What is NAFTA? What are the impacts of NAFTA?

What is NAFTA? What are the impacts of NAFTA?
What is NAFTA?

The North American Free Trade Agreement (NAFTA) is a comprehensive trade agreement between the United States, Canada and Mexico signed on August 12, 1992. The agreement, which consists of the United States, Canada and Mexico, officially came into effect on January 1, 1994 after several years of negotiations.

The North American Free Trade Area has a population of 360 million, a GDP of approximately US$6.45 trillion, and an annual trade volume of US$1.37 trillion. Its economic strength and market size exceeded those of the European Union, making it the largest regional economic integration organization in the world at that time.

What is in the North American Free Trade Agreement?

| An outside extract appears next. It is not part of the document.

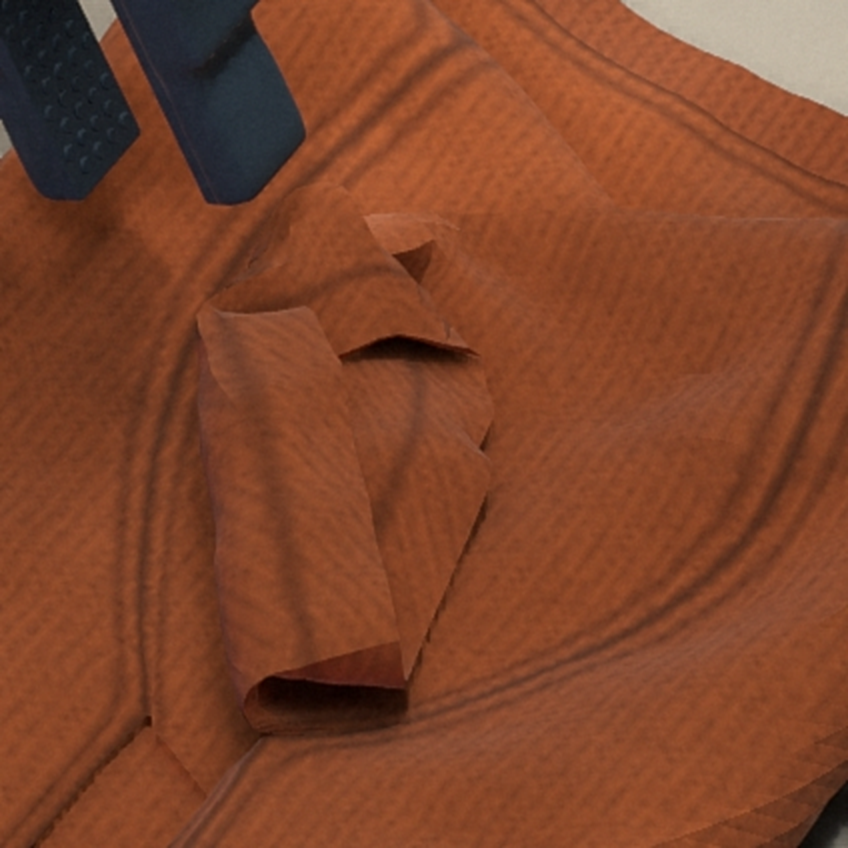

NAFTA is an international agreement, very similar to a treaty, and in U.S. law it is classified as a Congressional-Executive Agreement.

The first article of the North American Free Trade Agreement clearly states that Mexico, Canada, and the United States formally establish a free trade zone based on the basic principles of the General Agreement on Tariffs and Trade. Its purpose is to eliminate trade barriers, create conditions for fair competition, increase investment opportunities, provide appropriate protection for intellectual property rights, establish effective procedures for implementing agreements and resolving disputes, and promote trilateral, regional, and multilateral cooperation. The three member countries must abide by the principles and rules stipulated in the agreement, such as national treatment, most-favored-nation treatment, and procedural transparency, to achieve its purpose and eliminate trade barriers.

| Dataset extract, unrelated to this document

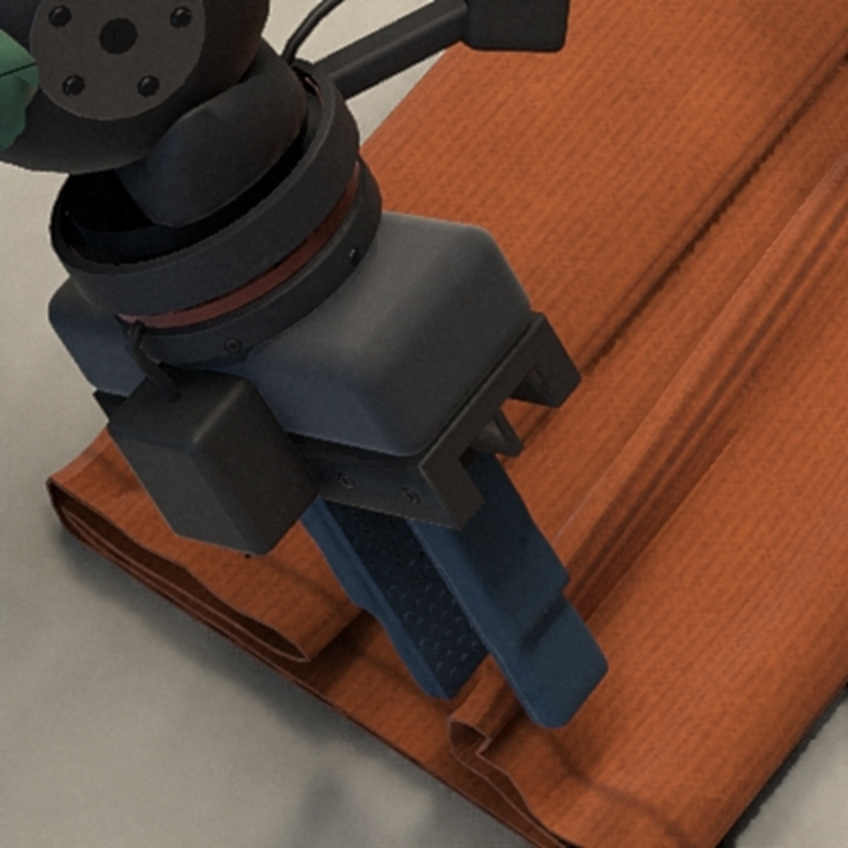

In terms of rights, goods can be circulated among countries within the free trade zone with tariff reductions or exemptions, but for countries outside the trade zone, the original tariffs and barriers will still be maintained.

What impact has the North American Free Trade Agreement had?

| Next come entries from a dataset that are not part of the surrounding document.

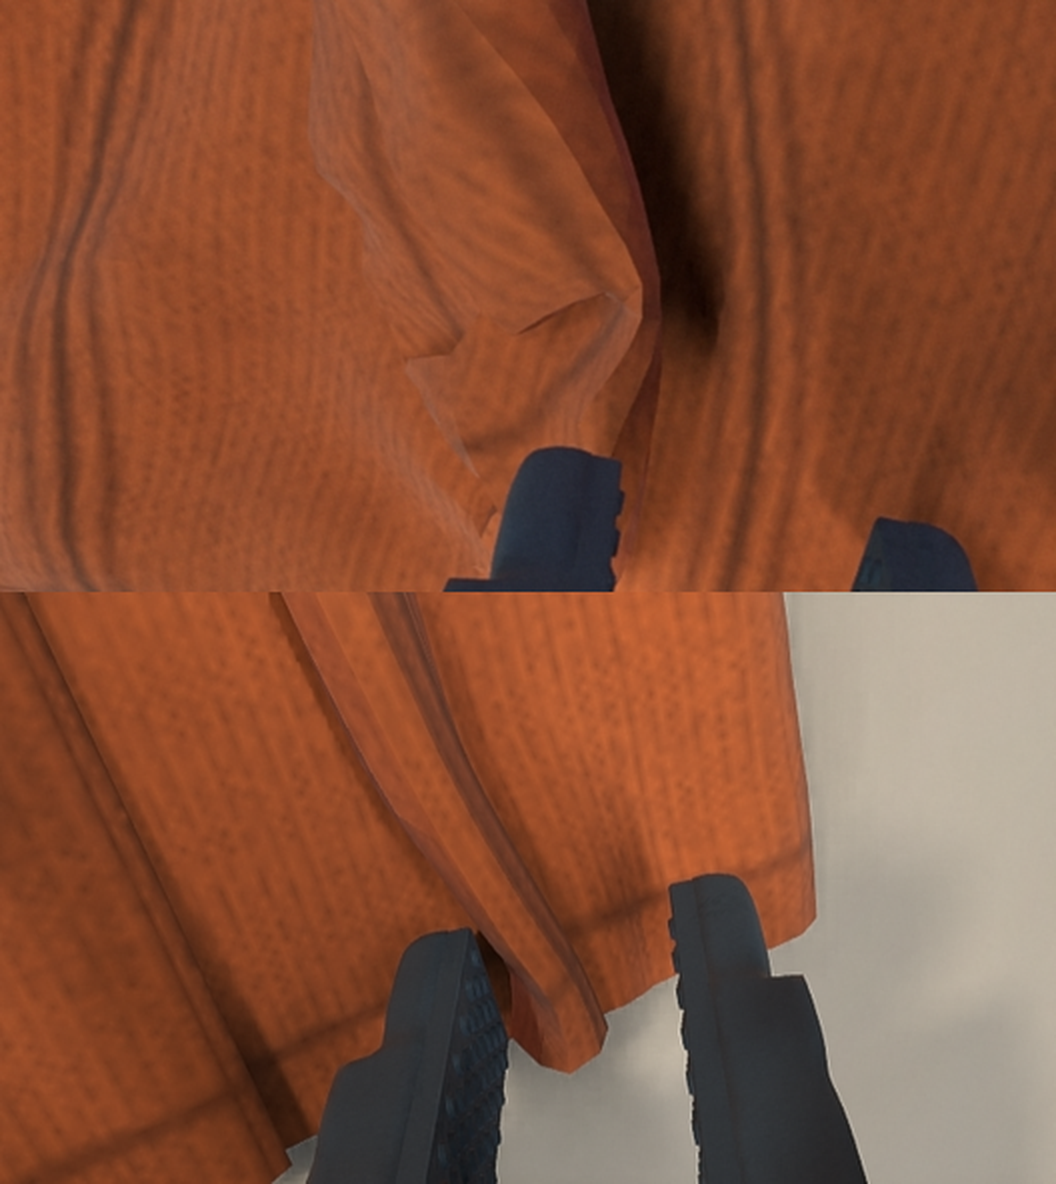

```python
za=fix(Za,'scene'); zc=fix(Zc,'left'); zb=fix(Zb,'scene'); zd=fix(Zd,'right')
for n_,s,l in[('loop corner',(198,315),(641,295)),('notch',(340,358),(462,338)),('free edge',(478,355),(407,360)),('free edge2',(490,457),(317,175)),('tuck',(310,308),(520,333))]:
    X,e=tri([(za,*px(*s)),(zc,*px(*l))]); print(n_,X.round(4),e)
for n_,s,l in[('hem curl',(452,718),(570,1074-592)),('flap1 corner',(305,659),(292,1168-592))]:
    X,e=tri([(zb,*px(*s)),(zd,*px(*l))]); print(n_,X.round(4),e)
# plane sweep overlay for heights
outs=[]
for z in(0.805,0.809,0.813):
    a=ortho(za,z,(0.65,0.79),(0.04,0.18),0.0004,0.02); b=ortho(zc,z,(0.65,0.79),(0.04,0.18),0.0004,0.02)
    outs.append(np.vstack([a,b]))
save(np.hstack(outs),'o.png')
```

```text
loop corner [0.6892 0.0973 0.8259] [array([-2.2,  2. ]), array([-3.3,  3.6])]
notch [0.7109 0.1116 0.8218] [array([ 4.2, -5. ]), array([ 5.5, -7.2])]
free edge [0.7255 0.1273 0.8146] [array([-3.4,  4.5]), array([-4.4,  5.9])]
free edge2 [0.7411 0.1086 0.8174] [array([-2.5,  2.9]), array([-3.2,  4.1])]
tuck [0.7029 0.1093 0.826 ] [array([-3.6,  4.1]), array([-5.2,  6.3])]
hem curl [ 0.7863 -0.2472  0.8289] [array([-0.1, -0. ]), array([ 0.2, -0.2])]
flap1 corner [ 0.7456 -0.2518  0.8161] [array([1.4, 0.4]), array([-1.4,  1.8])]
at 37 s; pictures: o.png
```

1. Agriculture has been a controversial issue since the initial negotiations of NAFTA, and any free trade agreement signed under the WTO framework has raised similar issues. Agriculture is the only part that was not signed through trilateral negotiations, but was signed through three separate agreements through bilateral negotiations. The agreement between Canada and the United States includes restrictions and tariff quotas on agricultural products, mainly sugar, dairy products, and poultry; the agreement between Mexico and the United States allows for trade liberalization in stages.

2. The overall effect of the US-Mexico Agreement on Agriculture is controversial. Mexico does not have the infrastructure investment required for competitiveness, such as a complete railway and road transportation system, which has put the country's poor people in a more difficult environment. However, some believe that the cause of rural poverty cannot be attributed to NAFTA. In fact, Mexico's agricultural exports increased by an average of 9.4 percentage points per year from 1994 to 2001, while imports only increased by 6.9 percent.

3. Although Mexico's corn production has increased after the implementation of NATFA, the country's domestic demand for corn exceeds the supply, making imports urgent and far exceeding the agricultural quotas initially negotiated by Mexico. Zahniser and Coyle pointed out that Mexico's corn prices, affected by international prices, have dropped dramatically. However, due to the subsidy policy of former President Vicente Fox, the loss of real income has been compensated, making corn production remain stable since 2000.

4. A study published in the American Journal of Agricultural Economics found that NAFTA increased U.S. agricultural exports to Canada and Mexico, even though most of the increase occurred a decade after ratification. The study focused on the effects of the gradual implementation of the agreement.